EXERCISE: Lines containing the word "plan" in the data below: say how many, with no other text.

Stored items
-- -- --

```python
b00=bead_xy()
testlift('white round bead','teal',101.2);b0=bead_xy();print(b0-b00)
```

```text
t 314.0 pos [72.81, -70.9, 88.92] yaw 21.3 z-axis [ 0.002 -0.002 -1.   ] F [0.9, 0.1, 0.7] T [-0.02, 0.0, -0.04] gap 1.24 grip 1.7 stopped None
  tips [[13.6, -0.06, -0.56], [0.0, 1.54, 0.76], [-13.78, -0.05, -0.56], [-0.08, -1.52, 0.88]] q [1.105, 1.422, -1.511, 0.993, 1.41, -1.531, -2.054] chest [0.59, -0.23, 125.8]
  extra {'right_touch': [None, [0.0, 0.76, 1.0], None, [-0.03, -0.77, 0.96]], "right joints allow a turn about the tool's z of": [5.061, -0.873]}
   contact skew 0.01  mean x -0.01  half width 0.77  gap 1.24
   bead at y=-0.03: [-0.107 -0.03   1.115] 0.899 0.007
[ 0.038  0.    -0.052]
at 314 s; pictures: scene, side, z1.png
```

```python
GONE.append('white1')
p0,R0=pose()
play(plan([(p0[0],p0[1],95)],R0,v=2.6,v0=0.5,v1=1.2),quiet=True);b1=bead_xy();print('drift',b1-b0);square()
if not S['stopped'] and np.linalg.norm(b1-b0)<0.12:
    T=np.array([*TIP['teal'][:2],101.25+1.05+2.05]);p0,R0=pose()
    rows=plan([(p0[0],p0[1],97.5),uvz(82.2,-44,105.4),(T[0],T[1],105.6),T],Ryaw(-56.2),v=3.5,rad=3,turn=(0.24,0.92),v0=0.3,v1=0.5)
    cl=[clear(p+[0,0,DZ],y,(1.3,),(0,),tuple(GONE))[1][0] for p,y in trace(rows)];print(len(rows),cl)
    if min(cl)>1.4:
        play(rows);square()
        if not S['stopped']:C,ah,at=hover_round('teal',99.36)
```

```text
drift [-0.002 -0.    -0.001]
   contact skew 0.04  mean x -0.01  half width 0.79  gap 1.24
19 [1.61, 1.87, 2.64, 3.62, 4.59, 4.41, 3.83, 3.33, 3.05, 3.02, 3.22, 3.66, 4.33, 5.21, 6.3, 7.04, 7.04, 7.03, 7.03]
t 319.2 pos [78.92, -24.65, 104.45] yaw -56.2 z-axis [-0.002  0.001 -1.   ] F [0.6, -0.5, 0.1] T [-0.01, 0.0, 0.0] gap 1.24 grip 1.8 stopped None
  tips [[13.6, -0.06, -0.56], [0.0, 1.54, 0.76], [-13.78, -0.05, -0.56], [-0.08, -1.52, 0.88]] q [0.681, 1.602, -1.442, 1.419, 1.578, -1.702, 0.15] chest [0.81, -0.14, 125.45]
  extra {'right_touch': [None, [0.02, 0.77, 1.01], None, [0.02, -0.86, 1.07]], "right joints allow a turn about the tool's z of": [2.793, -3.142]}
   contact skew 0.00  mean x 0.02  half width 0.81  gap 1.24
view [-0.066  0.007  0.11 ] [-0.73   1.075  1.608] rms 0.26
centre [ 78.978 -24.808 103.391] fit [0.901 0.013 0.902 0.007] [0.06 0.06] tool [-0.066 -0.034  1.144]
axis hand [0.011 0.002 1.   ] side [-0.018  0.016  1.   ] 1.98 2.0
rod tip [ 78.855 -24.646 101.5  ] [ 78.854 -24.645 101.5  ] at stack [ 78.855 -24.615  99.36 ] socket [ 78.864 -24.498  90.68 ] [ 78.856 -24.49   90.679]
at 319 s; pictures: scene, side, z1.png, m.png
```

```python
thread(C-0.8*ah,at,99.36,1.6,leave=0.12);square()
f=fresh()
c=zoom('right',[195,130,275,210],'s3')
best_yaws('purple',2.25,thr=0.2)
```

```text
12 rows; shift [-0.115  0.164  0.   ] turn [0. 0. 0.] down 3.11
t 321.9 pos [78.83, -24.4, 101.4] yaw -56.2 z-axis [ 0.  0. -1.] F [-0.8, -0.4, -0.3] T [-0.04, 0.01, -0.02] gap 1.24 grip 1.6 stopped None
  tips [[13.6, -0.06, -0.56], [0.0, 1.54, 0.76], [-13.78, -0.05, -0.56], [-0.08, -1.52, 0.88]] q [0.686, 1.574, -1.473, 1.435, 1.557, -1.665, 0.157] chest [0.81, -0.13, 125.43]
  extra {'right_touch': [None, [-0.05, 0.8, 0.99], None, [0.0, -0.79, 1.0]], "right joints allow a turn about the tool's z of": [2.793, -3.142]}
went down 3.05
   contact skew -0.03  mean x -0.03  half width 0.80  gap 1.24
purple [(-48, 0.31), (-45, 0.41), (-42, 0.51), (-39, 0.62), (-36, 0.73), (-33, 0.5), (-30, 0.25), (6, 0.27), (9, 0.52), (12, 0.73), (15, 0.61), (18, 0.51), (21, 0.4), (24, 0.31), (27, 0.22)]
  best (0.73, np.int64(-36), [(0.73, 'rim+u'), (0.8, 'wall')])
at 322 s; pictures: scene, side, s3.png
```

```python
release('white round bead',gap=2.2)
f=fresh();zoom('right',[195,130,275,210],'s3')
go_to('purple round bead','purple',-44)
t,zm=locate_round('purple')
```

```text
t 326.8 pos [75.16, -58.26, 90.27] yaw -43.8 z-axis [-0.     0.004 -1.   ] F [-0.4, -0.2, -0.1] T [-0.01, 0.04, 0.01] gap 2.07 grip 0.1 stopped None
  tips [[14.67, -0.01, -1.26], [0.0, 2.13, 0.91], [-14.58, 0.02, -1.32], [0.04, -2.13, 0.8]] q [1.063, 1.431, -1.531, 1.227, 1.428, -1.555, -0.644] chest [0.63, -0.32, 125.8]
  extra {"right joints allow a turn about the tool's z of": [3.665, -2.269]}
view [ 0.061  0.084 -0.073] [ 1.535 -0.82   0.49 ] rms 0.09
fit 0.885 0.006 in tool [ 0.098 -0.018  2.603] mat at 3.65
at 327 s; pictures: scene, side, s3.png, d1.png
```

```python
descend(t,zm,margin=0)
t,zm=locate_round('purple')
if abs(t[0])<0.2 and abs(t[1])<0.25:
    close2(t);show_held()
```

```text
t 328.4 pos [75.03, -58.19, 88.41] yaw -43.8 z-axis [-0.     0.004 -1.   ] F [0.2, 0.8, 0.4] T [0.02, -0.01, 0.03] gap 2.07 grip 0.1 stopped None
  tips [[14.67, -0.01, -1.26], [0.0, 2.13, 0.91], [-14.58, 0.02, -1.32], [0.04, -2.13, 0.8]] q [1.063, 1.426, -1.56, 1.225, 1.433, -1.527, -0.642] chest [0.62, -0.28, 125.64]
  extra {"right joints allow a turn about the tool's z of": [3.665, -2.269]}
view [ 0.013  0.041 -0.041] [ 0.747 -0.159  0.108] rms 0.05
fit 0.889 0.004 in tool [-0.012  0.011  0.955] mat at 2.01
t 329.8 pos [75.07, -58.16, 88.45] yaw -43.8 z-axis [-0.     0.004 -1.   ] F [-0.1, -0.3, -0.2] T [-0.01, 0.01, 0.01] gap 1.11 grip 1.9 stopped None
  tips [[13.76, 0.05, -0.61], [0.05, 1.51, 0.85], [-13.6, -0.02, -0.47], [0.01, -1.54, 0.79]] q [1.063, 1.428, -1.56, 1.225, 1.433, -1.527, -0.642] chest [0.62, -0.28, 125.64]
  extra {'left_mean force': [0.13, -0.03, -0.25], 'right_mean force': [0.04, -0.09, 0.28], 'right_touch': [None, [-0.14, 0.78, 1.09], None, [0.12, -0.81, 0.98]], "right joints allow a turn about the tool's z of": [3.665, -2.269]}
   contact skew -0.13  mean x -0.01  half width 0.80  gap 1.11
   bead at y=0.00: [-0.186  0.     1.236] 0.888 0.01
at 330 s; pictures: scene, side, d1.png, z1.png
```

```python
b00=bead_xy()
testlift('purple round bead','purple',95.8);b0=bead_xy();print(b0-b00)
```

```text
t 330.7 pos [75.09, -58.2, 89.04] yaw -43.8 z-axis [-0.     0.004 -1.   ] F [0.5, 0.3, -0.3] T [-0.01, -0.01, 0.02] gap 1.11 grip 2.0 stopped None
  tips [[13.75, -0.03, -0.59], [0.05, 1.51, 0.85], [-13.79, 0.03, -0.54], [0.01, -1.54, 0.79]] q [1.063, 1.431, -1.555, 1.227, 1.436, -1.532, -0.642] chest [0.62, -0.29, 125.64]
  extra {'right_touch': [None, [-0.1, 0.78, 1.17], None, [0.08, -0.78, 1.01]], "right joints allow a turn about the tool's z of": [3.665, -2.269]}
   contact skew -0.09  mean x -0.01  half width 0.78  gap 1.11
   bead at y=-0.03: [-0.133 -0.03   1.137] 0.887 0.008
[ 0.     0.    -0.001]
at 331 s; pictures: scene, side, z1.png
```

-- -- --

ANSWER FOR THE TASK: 2